That is wishful thinking. The execution may have some small stabilising effect in showing that justice can be done. But that will be outweighed by well-founded distress about the partiality of the trial.
The result is likely both to inflame the insurgency and to convince the Sunni middle class — if the past ten months have not done so — that it cannot trust a Shia-led government and had better build its future outside Iraq.
The difference that Saddam’s death makes to the country cannot be dismissed. While he was alive, there was always the hope (for some Sunnis) and the fear (for many Shias) that he would somehow come back. Shias remember that the US did not intervene after the first Gulf War when he killed thousands of them who had risen up against him. For the 14 months of his trial, his image, in immaculate suit, appeared on Iraqis’ televisions; he looked far from dead.
But it is facile to talk of this bringing “closure” to the country, however much satisfaction it gives to those he oppressed (and to the US). The narrowness of the charges on which he was convicted prevented the recording or analysis of much worse atrocities that he is said to have committed.

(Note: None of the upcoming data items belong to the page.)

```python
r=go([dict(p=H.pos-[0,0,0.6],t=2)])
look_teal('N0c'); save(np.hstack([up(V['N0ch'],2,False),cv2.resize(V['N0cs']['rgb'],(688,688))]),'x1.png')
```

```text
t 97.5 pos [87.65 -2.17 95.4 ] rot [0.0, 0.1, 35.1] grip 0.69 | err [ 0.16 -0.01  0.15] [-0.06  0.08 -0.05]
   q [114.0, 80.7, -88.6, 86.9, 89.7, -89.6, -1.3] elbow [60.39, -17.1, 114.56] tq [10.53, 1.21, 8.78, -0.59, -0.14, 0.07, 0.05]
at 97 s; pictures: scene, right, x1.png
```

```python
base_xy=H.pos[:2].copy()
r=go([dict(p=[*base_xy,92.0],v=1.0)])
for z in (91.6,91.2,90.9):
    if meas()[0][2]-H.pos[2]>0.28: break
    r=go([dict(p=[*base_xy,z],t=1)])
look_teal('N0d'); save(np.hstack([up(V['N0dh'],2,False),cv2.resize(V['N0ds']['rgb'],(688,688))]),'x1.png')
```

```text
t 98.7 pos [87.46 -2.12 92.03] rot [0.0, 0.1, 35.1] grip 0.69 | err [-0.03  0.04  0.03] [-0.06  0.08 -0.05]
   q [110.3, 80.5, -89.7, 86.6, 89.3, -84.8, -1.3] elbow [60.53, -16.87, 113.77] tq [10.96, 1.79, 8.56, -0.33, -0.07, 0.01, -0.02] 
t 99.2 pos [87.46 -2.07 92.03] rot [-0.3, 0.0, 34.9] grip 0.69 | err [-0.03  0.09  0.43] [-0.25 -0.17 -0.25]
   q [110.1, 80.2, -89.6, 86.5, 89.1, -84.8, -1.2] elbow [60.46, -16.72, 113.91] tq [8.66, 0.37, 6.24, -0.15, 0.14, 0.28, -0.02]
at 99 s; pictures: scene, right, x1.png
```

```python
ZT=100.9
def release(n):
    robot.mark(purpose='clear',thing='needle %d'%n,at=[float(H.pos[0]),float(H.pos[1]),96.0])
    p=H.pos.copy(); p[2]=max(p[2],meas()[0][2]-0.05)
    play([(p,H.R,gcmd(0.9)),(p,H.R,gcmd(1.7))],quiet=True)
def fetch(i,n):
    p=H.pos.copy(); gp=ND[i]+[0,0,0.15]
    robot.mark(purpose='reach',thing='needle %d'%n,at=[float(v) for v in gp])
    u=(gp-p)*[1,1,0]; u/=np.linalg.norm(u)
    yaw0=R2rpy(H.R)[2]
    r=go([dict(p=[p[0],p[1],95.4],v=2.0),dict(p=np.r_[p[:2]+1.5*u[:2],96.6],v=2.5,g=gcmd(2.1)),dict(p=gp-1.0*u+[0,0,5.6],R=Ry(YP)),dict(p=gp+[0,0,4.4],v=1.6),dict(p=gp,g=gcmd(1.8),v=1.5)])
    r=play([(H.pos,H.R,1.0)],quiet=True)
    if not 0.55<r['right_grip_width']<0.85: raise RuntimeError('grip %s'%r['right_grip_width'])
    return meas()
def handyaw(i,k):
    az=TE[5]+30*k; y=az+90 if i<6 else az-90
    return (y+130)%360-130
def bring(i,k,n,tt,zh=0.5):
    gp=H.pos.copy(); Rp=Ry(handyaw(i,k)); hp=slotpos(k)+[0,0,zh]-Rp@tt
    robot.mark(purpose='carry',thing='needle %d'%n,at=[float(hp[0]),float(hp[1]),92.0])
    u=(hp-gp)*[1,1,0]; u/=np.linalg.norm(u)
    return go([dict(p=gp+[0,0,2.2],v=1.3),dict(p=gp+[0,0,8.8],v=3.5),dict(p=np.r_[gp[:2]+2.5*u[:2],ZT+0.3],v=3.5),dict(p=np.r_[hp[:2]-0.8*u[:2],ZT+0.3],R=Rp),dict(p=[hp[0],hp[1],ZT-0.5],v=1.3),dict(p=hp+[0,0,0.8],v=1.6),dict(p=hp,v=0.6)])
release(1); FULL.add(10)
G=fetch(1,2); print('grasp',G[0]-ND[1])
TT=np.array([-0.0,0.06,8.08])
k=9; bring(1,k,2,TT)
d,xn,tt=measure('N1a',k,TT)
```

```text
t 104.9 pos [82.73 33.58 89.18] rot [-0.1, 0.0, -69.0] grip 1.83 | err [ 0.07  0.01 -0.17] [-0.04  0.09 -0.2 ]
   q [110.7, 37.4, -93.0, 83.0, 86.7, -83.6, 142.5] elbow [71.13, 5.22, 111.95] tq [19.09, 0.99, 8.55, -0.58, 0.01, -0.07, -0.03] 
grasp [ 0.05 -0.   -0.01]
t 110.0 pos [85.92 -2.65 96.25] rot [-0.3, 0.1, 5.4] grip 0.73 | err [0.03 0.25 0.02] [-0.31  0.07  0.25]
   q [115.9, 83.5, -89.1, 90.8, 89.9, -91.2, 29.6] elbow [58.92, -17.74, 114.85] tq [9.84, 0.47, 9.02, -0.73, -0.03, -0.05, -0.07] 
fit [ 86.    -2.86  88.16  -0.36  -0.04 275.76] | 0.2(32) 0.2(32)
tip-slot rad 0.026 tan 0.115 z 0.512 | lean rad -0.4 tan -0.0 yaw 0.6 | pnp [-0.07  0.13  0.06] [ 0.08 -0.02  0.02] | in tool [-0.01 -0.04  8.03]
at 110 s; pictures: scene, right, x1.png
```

That would have been of enormous value to Iraq in establishing the brutality of his regime beyond contest. It would have made clearer the chains of responsibility, and settled one of the questions that has plagued the US: how culpable were ordinary members of the Baath party?
His execution does nothing to settle questions about Iraq’s future. The US has hoped that it would weaken the insurgency, but it is hard to see why. Nothing else has done so in nearly four years.
More likely, it will be seen by Sunnis, a fifth of the population, as more evidence of Shia persecution. But they may feel that they need no more evidence than the ten months of sectarian killings since the bombing of a Shia shrine.
That ferocious sectarianism is Iraq’s greatest problem, not whether Saddam is alive. Many interpret the Government’s failure to rein-in Shia militias as endorsement of them, even though it says the opposite; if that is right, then hopes for a stable Iraq are dead.
It is not possible to run a democracy unless all factions are convinced that they can prosper even if the other side is in power. Iraq does not begin to reach that standard. Yet the Sunni minority is too big to be dispatched by a few years of Shia threats; that is a formula for a long, bloody, civil war.
Germany and South Africa, countries that wrestled to put an ugly history behind them, embarked on a long, formal procedure of examining their past. But it is not possible to pursue truth or reconciliation if the crimes of the new government begin to echo those of the old, the threat that looms over Iraq today.